Someone gives a wolf-whistle, and Ianto turns to see Jack leaning against the edge of the door into the room set up for Ianto’s use, eyes brightly mischievous and hot in a way Ianto hasn’t seen in far too long. That grin is something he’s missed, too-so bright and blinding it should be marketed as an alternative form of power. Ianto smiles back at him, more restrained but no less happy, and says, “Careful. That’s sexual harassment, sir.”
“Ogling,” Jack corrects. “I'm ogling you right now.” He steps into the room set up for Ianto’s use, pulling the door. “But if you'd like, I'm sure we can change that to a more hands-on type of harassment.”
Ianto laughs at him, because Jack is always Jack, even when startled or grieving or facing a lover returned from the grave. It’s reassuring, really, and he reaches out to take Jack's hand. “Be my guest,” he offers, dropping his voice to something low and smoky, and Jack groans as he pulls him close. The kiss starts out soft, reacquainting themselves with the familiar touch and taste, and quickly turns desperate. Jack wraps his arms around Ianto’s shoulders, twists his hands into Ianto’s hair, and devours his mouth with lips and teeth and tongue. Ianto meets the fervor as best he can, stripping Jack of his coat with fumbling hands, and they collapse together onto the narrow mattress.
“Tell me again why you got your own room when I'm never letting you out of mine again?” Jack gasps, arching into the questing hands as Ianto unbuttons his shirt.
“Propriety,” Ianto reminds him, even though he can't remember very well either at the moment, breathless at the speed with which he’s being stripped in return. Jack doesn’t bother with getting his slacks off, but simply undoes the zipper and button and shoves them and his pants down around his hips. Ianto whimpers as Jack's hand closes over him, hot and calloused in all the places Ianto remembers, and tries to recover enough coordination to return the favor. It’s difficult, though, when Jack knows just how to touch him, just where to lighten the pressure and where to increase it, in order to drive him out of his mind.
“Oh, god, Ianto,” Jack murmurs into the side of this throat, then twists to kiss him again, messy and frantic. “Ianto. Thought I’d lost you. God.”
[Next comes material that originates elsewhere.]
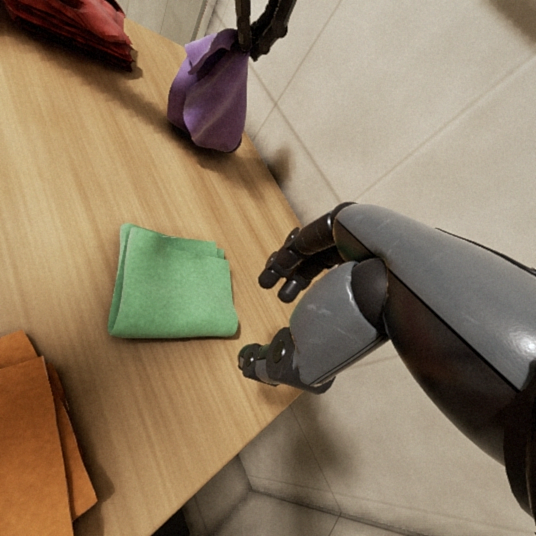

A well-timed twist of that clever, clever hand steals all power of speech from Ianto’s brain, but he shoves his hand between them, knocks Jack’s hand away, and wraps both of them in his grip, pumping hard. Jack hisses, dropping his head to mouth at Ianto’s neck and collarbone, and the press and nit of his teeth only heightens the fire sparking up Ianto’s spine. He gasps, breathless, into Jack's hair and throws his head back, trying to choke down a cry. They're alone in the Hub, the team out at lunch, but they might return at any moment.
Ianto twists his hand, swipes a hand over the crowns of both cocks, and is undone by Jack's heat and scent and simple presence. He cries out, unable to choke it back, and comes in a messy, sticky, utterly satisfying flood between them. Jack groans, sinks his teeth into Ianto’s collarbone, and follows, the hot splash of his come on Ianto’s skin sending another spike of pure desire through the Welshman’s nerve endings.
They collapse together, breathless and shaking with exertion, and Jack wraps Ianto in his arms.
“You're back,” he breathes, and for the first time, he sounds as though he truly believes it.
“I'm home,” Ianto agrees, running his fingers through Jack's sweaty hair, and knows it’s true in every way.